Saying "design is horseshit" makes about as much sense as saying "engineering is horseshit" or "writing well is horseshit". Read: it makes absolutely no sense.

2 comments

Apple is a not a particularly pertinent example. I'm not particularly familiar with Apple's history, but I suspect that their products delivered value immediately--people actually had a use for their stuff that nobody else could supply. Then, thanks to design (and marketing, and fashion, and engineering, and...) they grew.

The whole point of the article is that the foundation of any successful company lies in the value it provides people. Everything else--design is singled out because of the earlier article on the matter--is built on that foundation. Since a startup is just the foundation of a company, its primary goal should be creating a product people use.

In short, he didn't really mean that design is completely worthless--it is merely worthless without a solid product behind it. The same could be said about engineering and strong copy; neither is going to matter if you're making something utterly useless. Thus, given this meaning of "design is horseshit", "engineering/writing well is horseshit" actually makes sense.

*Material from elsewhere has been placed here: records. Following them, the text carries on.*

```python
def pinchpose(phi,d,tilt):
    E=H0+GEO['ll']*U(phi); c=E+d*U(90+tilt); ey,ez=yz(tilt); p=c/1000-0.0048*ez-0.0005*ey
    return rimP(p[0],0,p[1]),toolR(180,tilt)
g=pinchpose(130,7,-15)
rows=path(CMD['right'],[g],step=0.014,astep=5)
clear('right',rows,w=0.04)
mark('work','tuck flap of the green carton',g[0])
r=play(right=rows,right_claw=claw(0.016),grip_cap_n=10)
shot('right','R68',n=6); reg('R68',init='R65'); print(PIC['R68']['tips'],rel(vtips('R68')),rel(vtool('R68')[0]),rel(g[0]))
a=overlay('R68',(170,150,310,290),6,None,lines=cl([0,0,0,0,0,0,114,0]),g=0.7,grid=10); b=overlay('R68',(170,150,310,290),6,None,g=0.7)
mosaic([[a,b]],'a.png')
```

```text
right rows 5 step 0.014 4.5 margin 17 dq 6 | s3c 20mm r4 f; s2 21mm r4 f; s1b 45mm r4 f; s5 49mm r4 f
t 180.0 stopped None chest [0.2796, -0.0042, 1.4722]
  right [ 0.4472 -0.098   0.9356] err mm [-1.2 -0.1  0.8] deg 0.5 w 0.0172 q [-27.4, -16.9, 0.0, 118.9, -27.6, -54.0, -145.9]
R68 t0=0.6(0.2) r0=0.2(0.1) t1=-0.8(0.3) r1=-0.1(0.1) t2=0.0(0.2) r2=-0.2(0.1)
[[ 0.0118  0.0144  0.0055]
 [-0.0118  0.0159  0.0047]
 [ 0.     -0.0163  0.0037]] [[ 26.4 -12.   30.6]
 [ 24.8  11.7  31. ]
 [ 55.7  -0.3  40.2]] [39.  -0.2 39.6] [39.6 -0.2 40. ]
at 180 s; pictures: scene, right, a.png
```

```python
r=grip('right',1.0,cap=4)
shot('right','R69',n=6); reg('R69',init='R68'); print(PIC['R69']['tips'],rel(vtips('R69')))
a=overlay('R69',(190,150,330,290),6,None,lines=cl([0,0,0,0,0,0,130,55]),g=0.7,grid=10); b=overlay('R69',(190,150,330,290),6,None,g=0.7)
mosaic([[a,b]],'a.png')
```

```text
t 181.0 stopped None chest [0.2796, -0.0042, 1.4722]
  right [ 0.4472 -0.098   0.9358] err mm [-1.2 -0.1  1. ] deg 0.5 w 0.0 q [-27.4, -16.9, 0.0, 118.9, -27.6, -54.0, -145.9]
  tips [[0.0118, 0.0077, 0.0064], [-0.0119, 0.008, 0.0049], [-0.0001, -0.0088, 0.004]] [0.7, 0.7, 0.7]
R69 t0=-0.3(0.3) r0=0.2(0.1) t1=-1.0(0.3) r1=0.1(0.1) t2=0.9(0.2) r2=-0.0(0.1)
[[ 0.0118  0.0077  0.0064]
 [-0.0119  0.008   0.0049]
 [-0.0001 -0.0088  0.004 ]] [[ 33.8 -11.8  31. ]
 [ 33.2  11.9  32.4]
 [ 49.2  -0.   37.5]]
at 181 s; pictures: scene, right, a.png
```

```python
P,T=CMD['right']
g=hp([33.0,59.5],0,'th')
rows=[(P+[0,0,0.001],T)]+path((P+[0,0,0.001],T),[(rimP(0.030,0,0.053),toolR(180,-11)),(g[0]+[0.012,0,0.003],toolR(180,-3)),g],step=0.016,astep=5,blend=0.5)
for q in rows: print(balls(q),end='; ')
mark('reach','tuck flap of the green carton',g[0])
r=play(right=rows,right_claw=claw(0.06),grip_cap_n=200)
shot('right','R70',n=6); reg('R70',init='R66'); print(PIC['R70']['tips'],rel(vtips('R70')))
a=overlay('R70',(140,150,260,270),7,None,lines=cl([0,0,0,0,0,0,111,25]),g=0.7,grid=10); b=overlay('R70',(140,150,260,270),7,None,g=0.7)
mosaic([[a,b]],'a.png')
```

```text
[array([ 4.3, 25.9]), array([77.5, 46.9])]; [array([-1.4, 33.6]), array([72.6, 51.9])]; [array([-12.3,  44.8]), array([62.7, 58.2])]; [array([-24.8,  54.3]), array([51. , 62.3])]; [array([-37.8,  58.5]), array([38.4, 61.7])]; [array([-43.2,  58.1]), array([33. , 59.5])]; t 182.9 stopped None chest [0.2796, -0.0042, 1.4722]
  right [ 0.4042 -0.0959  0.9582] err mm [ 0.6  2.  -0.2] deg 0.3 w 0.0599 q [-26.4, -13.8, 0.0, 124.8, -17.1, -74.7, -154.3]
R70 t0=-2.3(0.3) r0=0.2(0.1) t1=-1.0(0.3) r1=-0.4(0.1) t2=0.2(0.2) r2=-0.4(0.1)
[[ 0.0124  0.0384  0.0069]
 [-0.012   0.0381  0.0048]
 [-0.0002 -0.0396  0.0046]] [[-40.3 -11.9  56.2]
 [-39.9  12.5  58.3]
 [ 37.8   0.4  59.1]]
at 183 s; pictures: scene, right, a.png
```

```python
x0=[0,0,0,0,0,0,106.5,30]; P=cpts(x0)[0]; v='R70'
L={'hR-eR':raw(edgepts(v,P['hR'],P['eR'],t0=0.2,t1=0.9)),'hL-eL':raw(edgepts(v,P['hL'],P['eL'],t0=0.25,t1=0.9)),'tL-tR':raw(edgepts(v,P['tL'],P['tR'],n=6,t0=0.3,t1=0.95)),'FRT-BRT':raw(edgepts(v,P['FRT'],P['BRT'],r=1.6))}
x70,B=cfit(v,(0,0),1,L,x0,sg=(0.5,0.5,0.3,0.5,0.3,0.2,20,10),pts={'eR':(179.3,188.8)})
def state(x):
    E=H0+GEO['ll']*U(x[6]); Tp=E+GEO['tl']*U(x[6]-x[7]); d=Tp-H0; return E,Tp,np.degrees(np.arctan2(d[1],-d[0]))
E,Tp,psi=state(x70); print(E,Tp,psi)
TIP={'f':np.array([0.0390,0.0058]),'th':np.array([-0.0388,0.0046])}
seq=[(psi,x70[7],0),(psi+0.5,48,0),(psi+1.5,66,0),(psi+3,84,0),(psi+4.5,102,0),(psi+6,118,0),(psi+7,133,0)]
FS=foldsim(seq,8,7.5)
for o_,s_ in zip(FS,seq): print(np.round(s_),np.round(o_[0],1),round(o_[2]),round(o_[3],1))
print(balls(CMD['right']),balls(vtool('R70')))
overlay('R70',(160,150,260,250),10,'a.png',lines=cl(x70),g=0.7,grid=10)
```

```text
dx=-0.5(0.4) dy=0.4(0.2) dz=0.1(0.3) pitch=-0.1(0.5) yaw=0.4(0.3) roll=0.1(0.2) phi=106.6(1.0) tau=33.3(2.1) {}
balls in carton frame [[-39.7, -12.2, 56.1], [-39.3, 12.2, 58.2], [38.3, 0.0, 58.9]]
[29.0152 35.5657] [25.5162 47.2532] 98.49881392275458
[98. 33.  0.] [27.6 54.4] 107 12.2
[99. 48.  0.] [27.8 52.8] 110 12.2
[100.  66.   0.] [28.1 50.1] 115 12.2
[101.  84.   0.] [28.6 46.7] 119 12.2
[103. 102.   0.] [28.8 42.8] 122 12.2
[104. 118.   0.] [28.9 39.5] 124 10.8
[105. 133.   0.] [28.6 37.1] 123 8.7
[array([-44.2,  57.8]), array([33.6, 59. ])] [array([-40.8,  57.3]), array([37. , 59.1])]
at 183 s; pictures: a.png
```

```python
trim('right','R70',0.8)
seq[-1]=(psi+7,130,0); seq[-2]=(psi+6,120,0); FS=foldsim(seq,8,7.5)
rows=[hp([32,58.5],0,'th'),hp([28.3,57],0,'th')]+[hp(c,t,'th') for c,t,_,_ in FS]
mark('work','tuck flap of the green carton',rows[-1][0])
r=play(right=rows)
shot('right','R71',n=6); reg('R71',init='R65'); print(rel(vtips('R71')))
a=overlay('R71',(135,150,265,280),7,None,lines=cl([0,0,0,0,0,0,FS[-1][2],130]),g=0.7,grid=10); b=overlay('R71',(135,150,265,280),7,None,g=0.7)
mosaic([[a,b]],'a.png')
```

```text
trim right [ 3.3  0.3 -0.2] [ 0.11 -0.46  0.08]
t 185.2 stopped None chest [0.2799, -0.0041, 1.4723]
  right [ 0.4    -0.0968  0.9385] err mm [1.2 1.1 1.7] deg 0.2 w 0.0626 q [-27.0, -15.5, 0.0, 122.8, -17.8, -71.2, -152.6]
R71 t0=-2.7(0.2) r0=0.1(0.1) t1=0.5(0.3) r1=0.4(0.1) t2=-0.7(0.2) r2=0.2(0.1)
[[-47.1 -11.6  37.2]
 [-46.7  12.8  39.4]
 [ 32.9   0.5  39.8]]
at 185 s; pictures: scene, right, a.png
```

Coincidentally, I agree with the idea behind the post: producing something viable is the most important thing a startup can do; the younger a startup is, the more important the product's value. However, I think the overly sensational, antagonistic and slightly misleading title was poorly chosen to represent his point. The post is solid but the title isn't. It does drive clicks and readers, so in a sense it was successful, but primarily from its less desirable qualities.

     In short, he didn't really mean that design is completely worthless
Seriously? Because the term horseshit sounds pretty worthless to me.
I take it you've never bought manure. Selling shit is business.
As I said in the end, the title is poorly chosen and doesn't really correspond to the post. As I read it, the idea isn't that design is worthless but that to a startup having a product people use is infinitely more important. I bet he just used "horseshit" because it came up in an article about ios recently (and to get more views).
100% correct. I read this after posting a similar reply to another poster above:

http://news.ycombinator.com/item?id=3359676

> but I suspect that their products delivered value immediately

And there is inherent value to delivering overall value quicker.

Apple wasn't a "design startup". Sure, Jobs valued design, but none of Apple's founders were designers.
"Design is a funny word. Some people think design means how it looks. But of course, if you dig deeper, it's really how it works." - SJ

Jobs had a major role in how the products at Apple have worked from the start.

I also recall Jobs making interface design references in his Stanford commencement speech about typography, calligraphy, kerning, and typesets. This happened before he started Apple.

One of my favorite SJ quotes! I find it hard to believe the poster is opposed to spending time figuring out how your product should work. Maybe he really just means a startup needs to focus early on, and not waste time on inessentials. I actually hope, though, that Apple's success will make good design (in SJ's sense) more common in the tech industry.